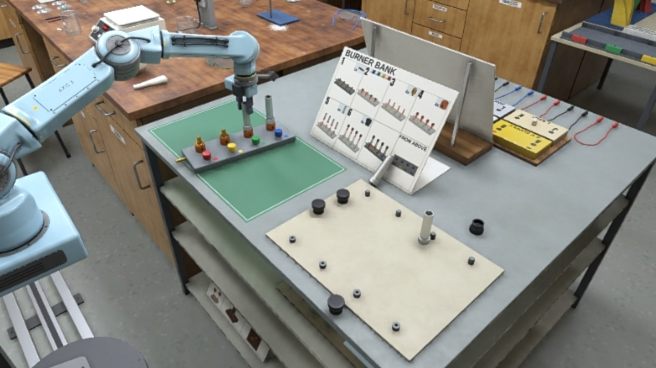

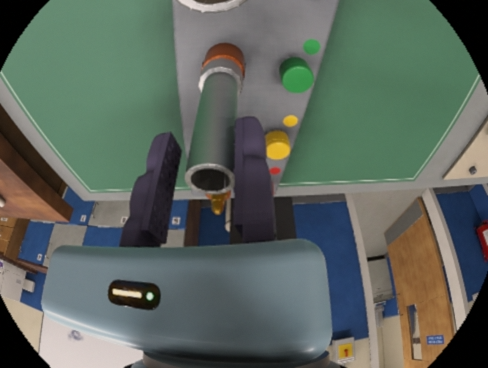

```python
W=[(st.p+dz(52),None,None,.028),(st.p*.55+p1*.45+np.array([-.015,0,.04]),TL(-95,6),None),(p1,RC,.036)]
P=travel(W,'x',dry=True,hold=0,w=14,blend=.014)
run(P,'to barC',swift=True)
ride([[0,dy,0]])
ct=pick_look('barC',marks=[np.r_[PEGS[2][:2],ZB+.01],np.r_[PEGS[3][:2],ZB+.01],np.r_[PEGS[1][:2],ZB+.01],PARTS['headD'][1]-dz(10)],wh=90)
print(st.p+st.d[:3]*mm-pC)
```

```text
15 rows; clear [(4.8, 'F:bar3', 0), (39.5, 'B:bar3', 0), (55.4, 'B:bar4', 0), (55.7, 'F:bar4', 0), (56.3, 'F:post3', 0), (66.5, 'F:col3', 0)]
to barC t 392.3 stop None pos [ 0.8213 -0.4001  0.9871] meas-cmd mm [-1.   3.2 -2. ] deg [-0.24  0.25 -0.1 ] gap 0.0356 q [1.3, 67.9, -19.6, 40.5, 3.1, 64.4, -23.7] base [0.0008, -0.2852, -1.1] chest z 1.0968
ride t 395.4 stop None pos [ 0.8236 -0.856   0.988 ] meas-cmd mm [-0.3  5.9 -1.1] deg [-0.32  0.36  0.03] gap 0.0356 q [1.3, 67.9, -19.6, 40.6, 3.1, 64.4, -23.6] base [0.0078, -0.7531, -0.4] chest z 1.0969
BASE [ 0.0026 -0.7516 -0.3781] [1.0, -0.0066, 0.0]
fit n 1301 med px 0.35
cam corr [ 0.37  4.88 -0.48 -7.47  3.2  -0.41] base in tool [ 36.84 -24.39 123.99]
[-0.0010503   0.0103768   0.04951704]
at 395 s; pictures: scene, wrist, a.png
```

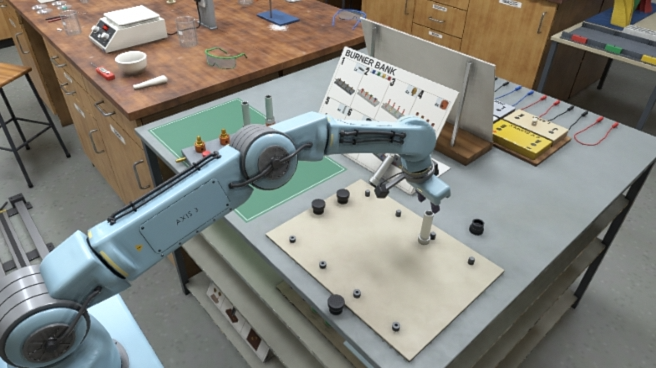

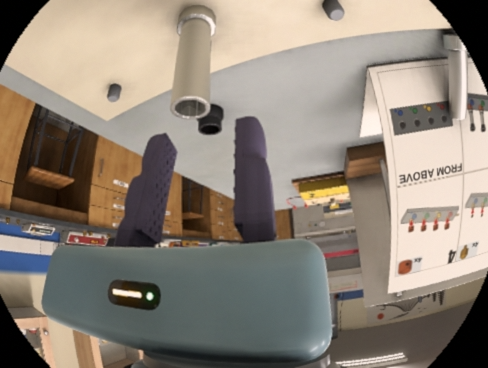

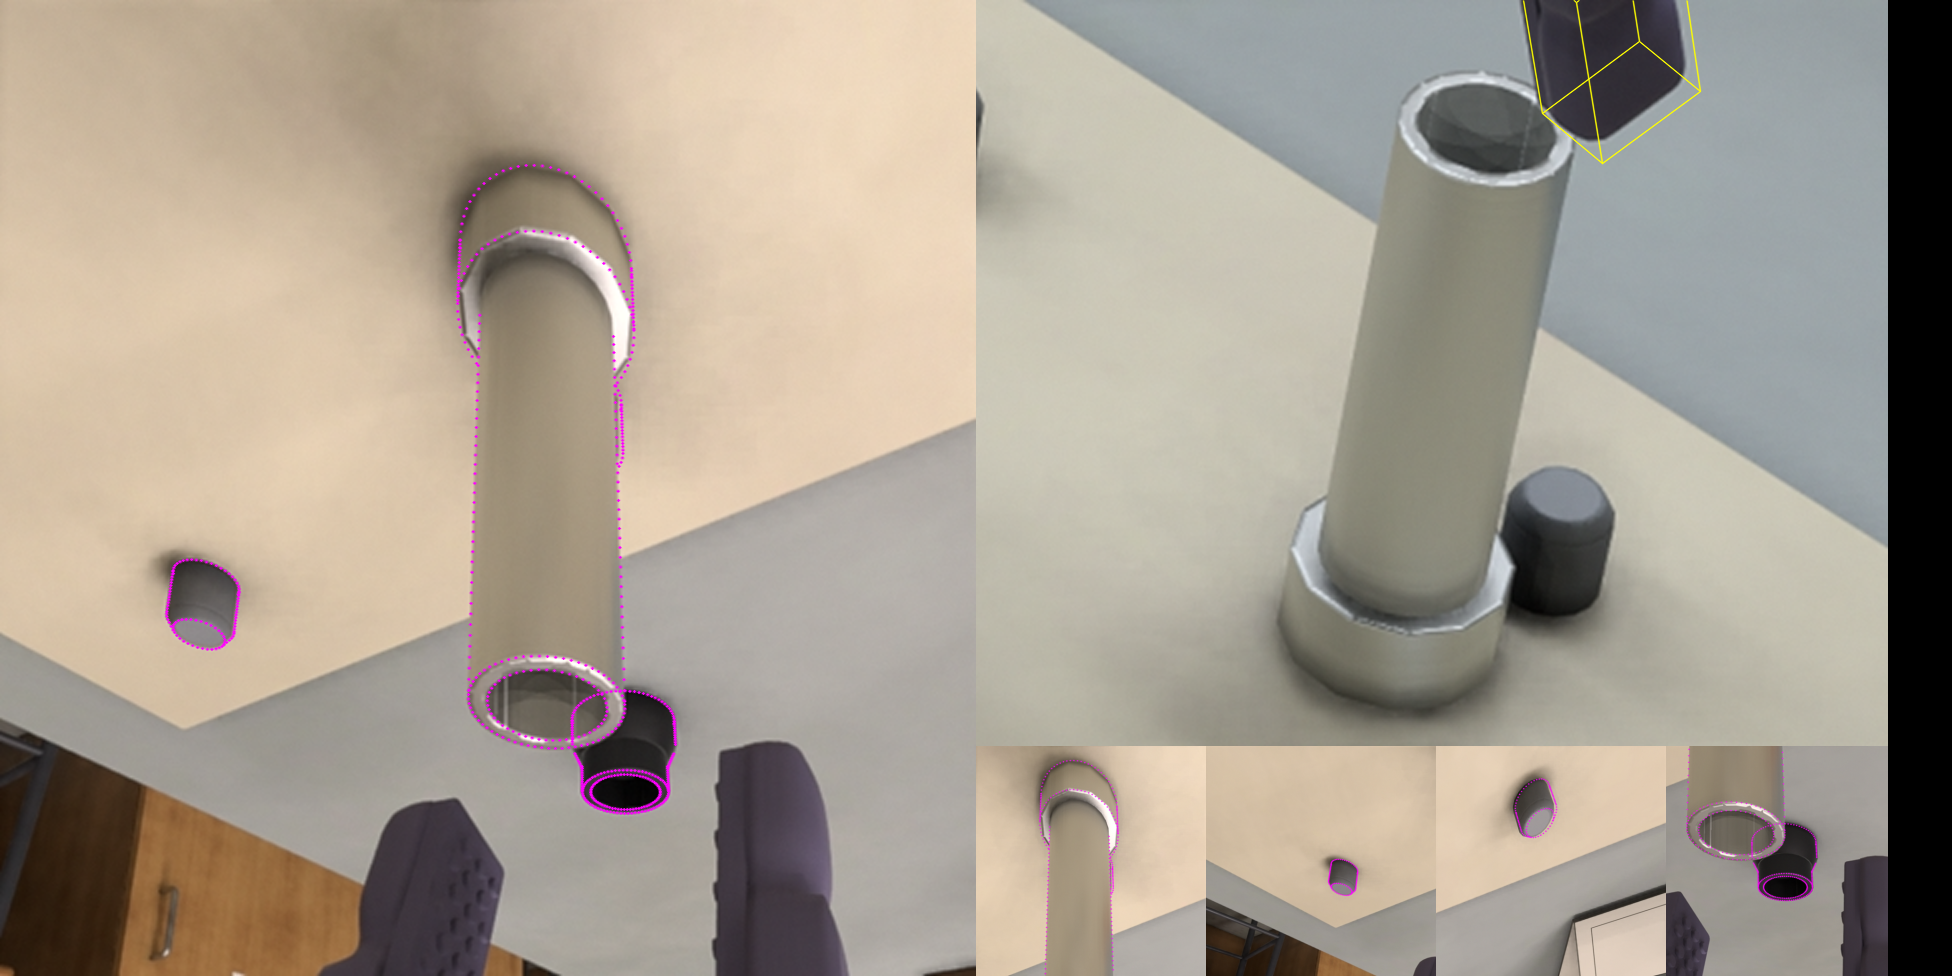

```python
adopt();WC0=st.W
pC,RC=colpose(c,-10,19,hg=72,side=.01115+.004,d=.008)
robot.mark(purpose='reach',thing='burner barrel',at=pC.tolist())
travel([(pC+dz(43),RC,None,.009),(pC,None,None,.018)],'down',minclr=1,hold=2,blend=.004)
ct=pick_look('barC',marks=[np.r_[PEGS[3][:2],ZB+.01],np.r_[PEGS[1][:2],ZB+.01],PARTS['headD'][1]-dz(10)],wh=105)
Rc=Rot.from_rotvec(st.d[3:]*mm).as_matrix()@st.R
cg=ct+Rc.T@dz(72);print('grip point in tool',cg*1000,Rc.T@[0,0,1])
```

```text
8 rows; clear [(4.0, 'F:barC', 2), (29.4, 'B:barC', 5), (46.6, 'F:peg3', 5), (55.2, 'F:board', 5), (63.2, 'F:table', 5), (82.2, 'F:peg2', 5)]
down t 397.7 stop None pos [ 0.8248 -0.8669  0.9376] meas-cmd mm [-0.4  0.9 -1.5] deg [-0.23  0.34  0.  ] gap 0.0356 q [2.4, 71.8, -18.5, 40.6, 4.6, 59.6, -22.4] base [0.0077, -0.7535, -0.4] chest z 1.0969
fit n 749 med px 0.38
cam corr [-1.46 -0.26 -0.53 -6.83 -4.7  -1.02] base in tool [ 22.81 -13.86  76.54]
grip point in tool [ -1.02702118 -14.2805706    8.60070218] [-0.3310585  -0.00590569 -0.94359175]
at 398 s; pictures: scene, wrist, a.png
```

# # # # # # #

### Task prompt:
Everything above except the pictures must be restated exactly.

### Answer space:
```python
W=[(st.p+dz(52),None,None,.028),(st.p*.55+p1*.45+np.array([-.015,0,.04]),TL(-95,6),None),(p1,RC,.036)]
P=travel(W,'x',dry=True,hold=0,w=14,blend=.014)
run(P,'to barC',swift=True)
ride([[0,dy,0]])
ct=pick_look('barC',marks=[np.r_[PEGS[2][:2],ZB+.01],np.r_[PEGS[3][:2],ZB+.01],np.r_[PEGS[1][:2],ZB+.01],PARTS['headD'][1]-dz(10)],wh=90)
print(st.p+st.d[:3]*mm-pC)
```

```text
15 rows; clear [(4.8, 'F:bar3', 0), (39.5, 'B:bar3', 0), (55.4, 'B:bar4', 0), (55.7, 'F:bar4', 0), (56.3, 'F:post3', 0), (66.5, 'F:col3', 0)]
to barC t 392.3 stop None pos [ 0.8213 -0.4001  0.9871] meas-cmd mm [-1.   3.2 -2. ] deg [-0.24  0.25 -0.1 ] gap 0.0356 q [1.3, 67.9, -19.6, 40.5, 3.1, 64.4, -23.7] base [0.0008, -0.2852, -1.1] chest z 1.0968
ride t 395.4 stop None pos [ 0.8236 -0.856   0.988 ] meas-cmd mm [-0.3  5.9 -1.1] deg [-0.32  0.36  0.03] gap 0.0356 q [1.3, 67.9, -19.6, 40.6, 3.1, 64.4, -23.6] base [0.0078, -0.7531, -0.4] chest z 1.0969
BASE [ 0.0026 -0.7516 -0.3781] [1.0, -0.0066, 0.0]
fit n 1301 med px 0.35
cam corr [ 0.37  4.88 -0.48 -7.47  3.2  -0.41] base in tool [ 36.84 -24.39 123.99]
[-0.0010503   0.0103768   0.04951704]
at 395 s; pictures: scene, wrist, a.png
```




```python
adopt();WC0=st.W
pC,RC=colpose(c,-10,19,hg=72,side=.01115+.004,d=.008)
robot.mark(purpose='reach',thing='burner barrel',at=pC.tolist())
travel([(pC+dz(43),RC,None,.009),(pC,None,None,.018)],'down',minclr=1,hold=2,blend=.004)
ct=pick_look('barC',marks=[np.r_[PEGS[3][:2],ZB+.01],np.r_[PEGS[1][:2],ZB+.01],PARTS['headD'][1]-dz(10)],wh=105)
Rc=Rot.from_rotvec(st.d[3:]*mm).as_matrix()@st.R
cg=ct+Rc.T@dz(72);print('grip point in tool',cg*1000,Rc.T@[0,0,1])
```

```text
8 rows; clear [(4.0, 'F:barC', 2), (29.4, 'B:barC', 5), (46.6, 'F:peg3', 5), (55.2, 'F:board', 5), (63.2, 'F:table', 5), (82.2, 'F:peg2', 5)]
down t 397.7 stop None pos [ 0.8248 -0.8669  0.9376] meas-cmd mm [-0.4  0.9 -1.5] deg [-0.23  0.34  0.  ] gap 0.0356 q [2.4, 71.8, -18.5, 40.6, 4.6, 59.6, -22.4] base [0.0077, -0.7535, -0.4] chest z 1.0969
fit n 749 med px 0.38
cam corr [-1.46 -0.26 -0.53 -6.83 -4.7  -1.02] base in tool [ 22.81 -13.86  76.54]
grip point in tool [ -1.02702118 -14.2805706    8.60070218] [-0.3310585  -0.00590569 -0.94359175]
at 398 s; pictures: scene, wrist, a.png
```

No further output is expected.